The construction of the wing lock 37 is shown in fig. 7-5.30 A, B and C, where back plate 5 is the base for the mechanism. Back plate 5 measures approximately 12O x 250mm, and is made from 2mm thick molybdenum disulfide nylon, polypropylene, or other suitable plastic material that is then covered with fabric, for example cordura. Plate 5 contains grommet 18 and is connected to the bottom of the pack tray 16 (see fig.7-5.30 C) . Loop B is made of high quality polyester or similar, and is connected at 15 below grommet 18 with a fixed length appropriate for the pre-tensioned function.

The extension on the narrow end of the profile wing 23 fig. 7- 8.10 B and the upper and lower lateral plates 1 and 2 fig 7- 5.30 B are made from a suitable stiff material covered with fabric and connect to the locking assembly with either fabric tape, a polyester loop, or a metal ring 62. Locking plates 1 and 2 in fig. 7-5.11 B are joined in 17 at the narrow end of the profile wing 23 where they could be fixed with rivets, sewing and/or glue to the frame at axis 2 and 3 fig. 7-4.10. The length of loop B (6) fig. 7-5.30 C is adjusted to obtain proper pre-tensioned function.
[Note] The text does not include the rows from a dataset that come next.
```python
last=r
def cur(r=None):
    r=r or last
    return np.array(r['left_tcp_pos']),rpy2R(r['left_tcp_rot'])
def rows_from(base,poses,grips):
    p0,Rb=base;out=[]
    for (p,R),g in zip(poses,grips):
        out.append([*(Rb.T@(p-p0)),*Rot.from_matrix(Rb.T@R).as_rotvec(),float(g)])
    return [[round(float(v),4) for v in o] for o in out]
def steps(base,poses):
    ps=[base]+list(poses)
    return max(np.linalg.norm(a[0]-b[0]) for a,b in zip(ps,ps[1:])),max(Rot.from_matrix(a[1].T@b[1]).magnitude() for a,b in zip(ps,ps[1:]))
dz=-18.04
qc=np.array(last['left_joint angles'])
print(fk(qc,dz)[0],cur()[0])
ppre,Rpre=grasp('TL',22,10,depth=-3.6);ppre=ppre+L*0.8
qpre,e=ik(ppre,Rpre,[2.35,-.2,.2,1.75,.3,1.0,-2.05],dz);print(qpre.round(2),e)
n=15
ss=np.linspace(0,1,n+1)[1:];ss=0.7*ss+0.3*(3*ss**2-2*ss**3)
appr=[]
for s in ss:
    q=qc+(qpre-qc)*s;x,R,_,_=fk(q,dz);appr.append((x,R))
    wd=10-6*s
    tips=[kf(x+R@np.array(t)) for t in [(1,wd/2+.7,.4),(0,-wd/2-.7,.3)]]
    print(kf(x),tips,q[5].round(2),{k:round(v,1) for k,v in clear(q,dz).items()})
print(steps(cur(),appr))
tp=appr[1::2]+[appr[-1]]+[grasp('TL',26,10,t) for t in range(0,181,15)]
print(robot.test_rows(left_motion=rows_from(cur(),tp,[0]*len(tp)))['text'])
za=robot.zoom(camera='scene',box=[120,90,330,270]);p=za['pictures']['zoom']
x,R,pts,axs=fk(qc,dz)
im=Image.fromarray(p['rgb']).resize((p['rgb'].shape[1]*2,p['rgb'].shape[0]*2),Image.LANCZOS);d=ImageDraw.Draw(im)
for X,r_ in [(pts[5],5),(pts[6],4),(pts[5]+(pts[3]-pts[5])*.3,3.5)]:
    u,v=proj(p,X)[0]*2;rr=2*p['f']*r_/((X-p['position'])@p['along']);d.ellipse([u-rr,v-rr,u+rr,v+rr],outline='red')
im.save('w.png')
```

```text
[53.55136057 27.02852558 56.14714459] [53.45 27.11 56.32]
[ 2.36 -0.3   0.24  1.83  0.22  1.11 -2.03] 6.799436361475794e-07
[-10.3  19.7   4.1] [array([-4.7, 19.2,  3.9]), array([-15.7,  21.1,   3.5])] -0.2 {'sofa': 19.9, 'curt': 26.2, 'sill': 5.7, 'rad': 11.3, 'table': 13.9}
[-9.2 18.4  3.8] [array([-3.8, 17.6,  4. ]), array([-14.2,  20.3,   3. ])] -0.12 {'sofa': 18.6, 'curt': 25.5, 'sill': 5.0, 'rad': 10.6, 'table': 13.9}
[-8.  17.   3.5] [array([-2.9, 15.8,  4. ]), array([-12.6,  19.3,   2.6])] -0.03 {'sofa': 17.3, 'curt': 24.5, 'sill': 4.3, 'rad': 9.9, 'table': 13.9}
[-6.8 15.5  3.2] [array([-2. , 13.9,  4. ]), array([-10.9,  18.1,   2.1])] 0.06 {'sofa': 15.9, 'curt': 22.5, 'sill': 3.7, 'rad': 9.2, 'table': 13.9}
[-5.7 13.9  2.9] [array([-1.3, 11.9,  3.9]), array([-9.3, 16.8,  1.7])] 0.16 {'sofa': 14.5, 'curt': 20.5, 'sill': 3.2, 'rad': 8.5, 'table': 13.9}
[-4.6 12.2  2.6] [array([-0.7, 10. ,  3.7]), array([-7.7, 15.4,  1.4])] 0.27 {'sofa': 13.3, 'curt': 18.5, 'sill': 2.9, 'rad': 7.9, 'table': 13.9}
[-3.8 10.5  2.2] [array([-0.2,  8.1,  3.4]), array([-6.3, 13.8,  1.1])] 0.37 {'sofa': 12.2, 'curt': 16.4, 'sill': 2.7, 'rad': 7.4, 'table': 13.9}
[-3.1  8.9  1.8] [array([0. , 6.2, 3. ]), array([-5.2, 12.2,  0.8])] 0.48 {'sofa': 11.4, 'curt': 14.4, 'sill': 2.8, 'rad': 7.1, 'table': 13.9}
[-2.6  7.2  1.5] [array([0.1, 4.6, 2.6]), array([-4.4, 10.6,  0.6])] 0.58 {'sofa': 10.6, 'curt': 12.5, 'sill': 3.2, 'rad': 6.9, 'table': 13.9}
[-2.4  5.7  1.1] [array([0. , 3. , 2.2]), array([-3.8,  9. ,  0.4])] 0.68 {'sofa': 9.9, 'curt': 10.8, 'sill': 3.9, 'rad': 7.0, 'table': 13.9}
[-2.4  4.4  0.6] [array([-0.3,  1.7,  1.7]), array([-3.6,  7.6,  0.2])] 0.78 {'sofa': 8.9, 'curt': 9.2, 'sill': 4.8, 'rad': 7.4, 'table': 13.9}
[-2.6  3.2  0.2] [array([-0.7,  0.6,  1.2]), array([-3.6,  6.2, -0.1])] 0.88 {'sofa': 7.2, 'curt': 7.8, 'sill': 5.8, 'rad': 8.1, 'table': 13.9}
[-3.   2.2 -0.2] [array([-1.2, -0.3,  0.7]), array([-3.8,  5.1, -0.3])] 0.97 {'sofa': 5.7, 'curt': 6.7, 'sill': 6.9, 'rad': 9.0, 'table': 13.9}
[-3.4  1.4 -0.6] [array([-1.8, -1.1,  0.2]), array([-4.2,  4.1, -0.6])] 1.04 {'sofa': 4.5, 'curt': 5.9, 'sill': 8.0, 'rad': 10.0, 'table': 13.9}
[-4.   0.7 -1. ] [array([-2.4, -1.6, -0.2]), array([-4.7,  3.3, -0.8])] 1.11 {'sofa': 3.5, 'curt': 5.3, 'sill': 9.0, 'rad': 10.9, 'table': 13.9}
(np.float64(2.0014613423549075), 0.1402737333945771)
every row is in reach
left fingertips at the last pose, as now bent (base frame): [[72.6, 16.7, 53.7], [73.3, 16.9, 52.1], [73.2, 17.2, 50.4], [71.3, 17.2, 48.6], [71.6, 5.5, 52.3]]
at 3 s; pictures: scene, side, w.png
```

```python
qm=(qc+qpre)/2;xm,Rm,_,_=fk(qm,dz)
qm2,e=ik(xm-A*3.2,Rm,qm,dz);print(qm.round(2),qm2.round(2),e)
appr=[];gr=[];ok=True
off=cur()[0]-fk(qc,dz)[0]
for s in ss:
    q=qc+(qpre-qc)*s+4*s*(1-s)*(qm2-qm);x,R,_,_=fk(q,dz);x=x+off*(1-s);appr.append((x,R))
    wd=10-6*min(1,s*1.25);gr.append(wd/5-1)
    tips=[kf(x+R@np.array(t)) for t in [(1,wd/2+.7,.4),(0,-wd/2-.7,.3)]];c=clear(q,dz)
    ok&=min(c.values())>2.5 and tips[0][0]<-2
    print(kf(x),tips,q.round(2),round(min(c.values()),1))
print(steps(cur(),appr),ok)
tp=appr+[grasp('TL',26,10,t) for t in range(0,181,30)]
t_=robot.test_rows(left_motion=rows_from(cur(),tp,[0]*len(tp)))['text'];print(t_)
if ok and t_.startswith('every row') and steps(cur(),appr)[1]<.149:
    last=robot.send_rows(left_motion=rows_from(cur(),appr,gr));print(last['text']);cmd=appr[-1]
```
It is fixed below grommet 18 and is locked with knot 15. Fabric tapes 60 are attached to back plate 5 symmetric to grommet 18. Tapes 60 hold flat split-element forks 19, right and left, which can rotate freely as a hinge 61 through 180 degrees 61 fig.7-5.30 A, B and C.

The extension of profile wing 23, see locking plate 1 and 2, fig. 7-5.30 B left side, fork 19 is threaded through loop 62 and is rotated towards and lies on top of grommet 18. The extension of the profile wing, right side, with locking plate 1 and 2, where fork 19 is threaded through ring 62 and is rotated towards and lies on top of grommet 18 so that the right and left forks 19 lie flat in the same plane.

Locking loop B (6) is threaded up through the split of the forks 19 and then through the bottom plate 45 of the pack tray fig. 7-5.11 B and 7-8.10 B where the locking cage 41 fig. 7- 5.30 A locks the forks 19, when loop B is tensioned. Loop B is shown in fig. 7-8.10 B, where it comes up through the padding 10 and is guided through the flaps 12 and 13 in fig. 7-8.10 A and locked with locking pin 9. When the canopy of the wingrig is packed the canopy 49 fig. 7- 7.20 and padding 10 fig 7-8.10 A applies an adjustable tension on loop B (6) which prevents the fork connection 19 in fig. 7- 5.30 A from rotating out of position.

Bridle 123 fig. 7-1.30 pulls locking pin 9 fig. 7-8.10 A from locking loop B (6) . The following outward movement of the jumper's arms will then release the wings when forks 19 fig. 7-5.30 A are pulled and lifted apart by profile wing 23, rotating on hinges 61 as shown sequentially in fig. 7-5.30 A, B and C. When the forks are separated the slit will open completely and allow loop B to escape freely.

Profiles

The wingrig profiles in axes 2 and 3 in fig. 7-4.10 represent the joint/split between the profile frame 22 and profile wing 23 on each side, see fig. 7-8.10. The semi rigid profiles are the mechanical joint between the jumper and arm wing 140 fig 7-3.30 during free fall. The aim of the profiles is to make an aerodynamic shape and a base for the arm wing to stabilize the wing under different loading conditions during flight. Forces are transferred through the profile pairs both from the user to the wing and the opposite. The profiles are semi rigid, which allows forces to be absorbed from several directions without directly transmitting the forces to the jumper.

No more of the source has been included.